Let's clarify Section 2 of Protection from Evil, shall we?


Rules Questions


7 people marked this as FAQ candidate.

Protection from Evil is one of those spells that causes endless debates, not just between players and GMs, but between multiple GMs, etc.

Why?

Because of this sentence:

PRD wrote:
While under the effects of this spell, the target is immune to any new attempts to possess or exercise mental control over the target.

If you live in a vacuum and ignore all context, it seems cut-and-dry. Protection from Evil is the "ultimate spell", a first-level spell that blocks all mind control.

Let's put in context. That'll clarify everything, right?

"PRD wrote:

1. Second, the subject immediately receives another saving throw (if one was allowed to begin with) against any spells or effects that possess or exercise mental control over the creature (including enchantment [charm] effects and enchantment [compulsion] effects, such as charm person, command, and dominate person.
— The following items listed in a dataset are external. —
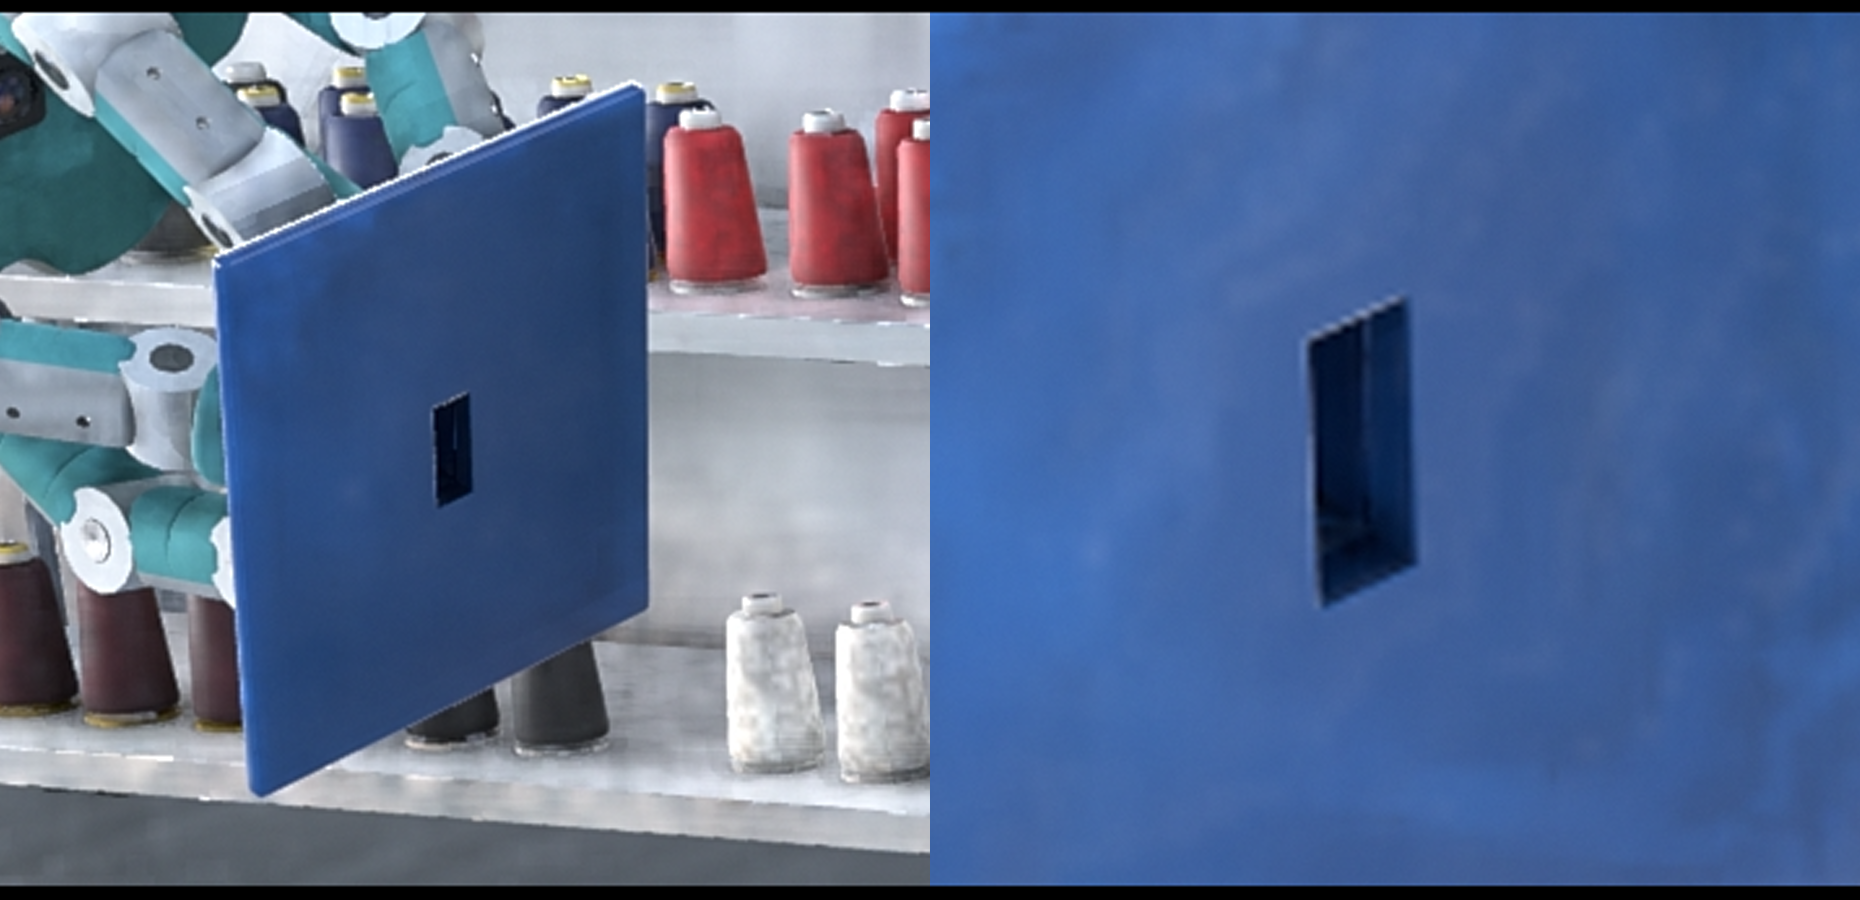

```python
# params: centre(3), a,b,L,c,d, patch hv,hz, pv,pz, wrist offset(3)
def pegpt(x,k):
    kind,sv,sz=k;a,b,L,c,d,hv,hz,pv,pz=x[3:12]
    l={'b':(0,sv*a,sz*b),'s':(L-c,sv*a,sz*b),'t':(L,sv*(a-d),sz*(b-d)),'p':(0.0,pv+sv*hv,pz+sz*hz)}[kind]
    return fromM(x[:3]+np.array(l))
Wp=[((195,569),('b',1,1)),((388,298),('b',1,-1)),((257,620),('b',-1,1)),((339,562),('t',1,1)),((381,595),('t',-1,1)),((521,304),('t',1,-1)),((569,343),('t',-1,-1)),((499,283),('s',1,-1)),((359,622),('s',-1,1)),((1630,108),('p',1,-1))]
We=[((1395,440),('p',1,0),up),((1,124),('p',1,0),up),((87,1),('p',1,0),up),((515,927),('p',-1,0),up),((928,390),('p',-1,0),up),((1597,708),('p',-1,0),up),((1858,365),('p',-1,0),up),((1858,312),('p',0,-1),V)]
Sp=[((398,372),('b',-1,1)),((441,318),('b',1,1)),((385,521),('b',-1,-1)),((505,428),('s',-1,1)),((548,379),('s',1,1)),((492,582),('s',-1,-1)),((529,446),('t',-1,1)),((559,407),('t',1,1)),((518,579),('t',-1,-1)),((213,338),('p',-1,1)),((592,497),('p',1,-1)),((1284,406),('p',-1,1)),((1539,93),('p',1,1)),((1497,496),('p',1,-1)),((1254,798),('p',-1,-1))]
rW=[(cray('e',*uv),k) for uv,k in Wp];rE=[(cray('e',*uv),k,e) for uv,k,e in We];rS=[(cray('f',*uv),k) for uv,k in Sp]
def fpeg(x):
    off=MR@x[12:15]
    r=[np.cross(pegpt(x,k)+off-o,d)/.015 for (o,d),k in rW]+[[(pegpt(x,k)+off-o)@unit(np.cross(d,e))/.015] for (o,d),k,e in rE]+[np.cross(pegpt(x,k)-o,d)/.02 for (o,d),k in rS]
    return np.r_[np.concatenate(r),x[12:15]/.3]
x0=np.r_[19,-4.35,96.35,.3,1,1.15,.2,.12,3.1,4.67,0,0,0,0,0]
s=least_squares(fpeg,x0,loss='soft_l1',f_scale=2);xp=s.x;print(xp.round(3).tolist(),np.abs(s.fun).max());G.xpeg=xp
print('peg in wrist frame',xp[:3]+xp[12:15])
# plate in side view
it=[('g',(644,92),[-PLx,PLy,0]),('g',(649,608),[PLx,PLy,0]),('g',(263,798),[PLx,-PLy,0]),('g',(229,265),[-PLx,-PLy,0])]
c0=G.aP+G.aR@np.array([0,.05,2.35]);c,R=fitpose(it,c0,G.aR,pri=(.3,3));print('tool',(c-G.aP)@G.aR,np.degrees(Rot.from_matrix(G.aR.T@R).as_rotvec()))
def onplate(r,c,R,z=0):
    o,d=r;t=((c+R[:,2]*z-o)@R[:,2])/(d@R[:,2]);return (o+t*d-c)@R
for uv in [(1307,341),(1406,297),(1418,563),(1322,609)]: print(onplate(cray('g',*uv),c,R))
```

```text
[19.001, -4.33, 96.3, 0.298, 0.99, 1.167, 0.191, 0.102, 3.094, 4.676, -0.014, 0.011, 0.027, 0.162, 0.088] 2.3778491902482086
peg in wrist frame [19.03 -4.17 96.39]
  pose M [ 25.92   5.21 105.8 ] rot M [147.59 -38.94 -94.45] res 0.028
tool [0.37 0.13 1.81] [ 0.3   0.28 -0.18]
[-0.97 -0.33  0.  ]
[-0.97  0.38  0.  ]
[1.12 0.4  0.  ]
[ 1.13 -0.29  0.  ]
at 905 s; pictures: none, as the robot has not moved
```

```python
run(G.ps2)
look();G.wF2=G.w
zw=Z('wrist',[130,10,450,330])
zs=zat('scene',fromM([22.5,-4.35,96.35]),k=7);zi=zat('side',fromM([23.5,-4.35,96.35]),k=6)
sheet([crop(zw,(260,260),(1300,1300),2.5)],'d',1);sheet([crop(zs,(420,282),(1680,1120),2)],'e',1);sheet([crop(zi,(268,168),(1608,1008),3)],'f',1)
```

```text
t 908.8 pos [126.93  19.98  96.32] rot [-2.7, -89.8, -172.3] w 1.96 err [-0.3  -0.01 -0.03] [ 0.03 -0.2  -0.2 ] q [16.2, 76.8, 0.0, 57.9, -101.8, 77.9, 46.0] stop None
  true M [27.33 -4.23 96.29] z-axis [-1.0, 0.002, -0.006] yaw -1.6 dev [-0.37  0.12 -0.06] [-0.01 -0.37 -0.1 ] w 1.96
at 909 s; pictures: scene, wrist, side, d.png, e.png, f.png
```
2. This saving throw is made with a +2 morale bonus, using the same DC as the original effect.
3. If successful, such effects are suppressed for the duration of this spell.
4. The effects resume when the duration of this spell expires.
5. While under the effects of this spell, the target is immune to any new attempts to possess or exercise mental control over the target.

Now, we are truly confused, or at least I am.

Here's the way I parse it:
- Sentences 1-4: If I have Protection from Evil up and an evil being tries to Dominate me, I roll two saving throws. The first one is a "normal" saving throw, and if I succeed, nothing happens, as usual. If I fail the first one but succeed on the second, +2 "Protection from Evil" saving throw, then the spell affects me, but its effects are suppressed for as long as Protection from Evil lasts. Nice! All I have to do is kill that vampire in the next few minutes, or I'm going to be its puppet.

That's a bit convoluted, but seems to be an exact interpretation of that wording.

Unfortunately, we get back to the accursed sentence 5.

I'm still stuck. I'm wandering along, protected by Protection from Evil. A vampire pops out of the woodwork and Dominates me.

QUESTION 1: I make my first save. Do I make a second saving throw? It matters quite a bit, because if a second vampire comes along and tries to Dominate me, having those effects suppressed because of my success on the first vampire would be awfully nice.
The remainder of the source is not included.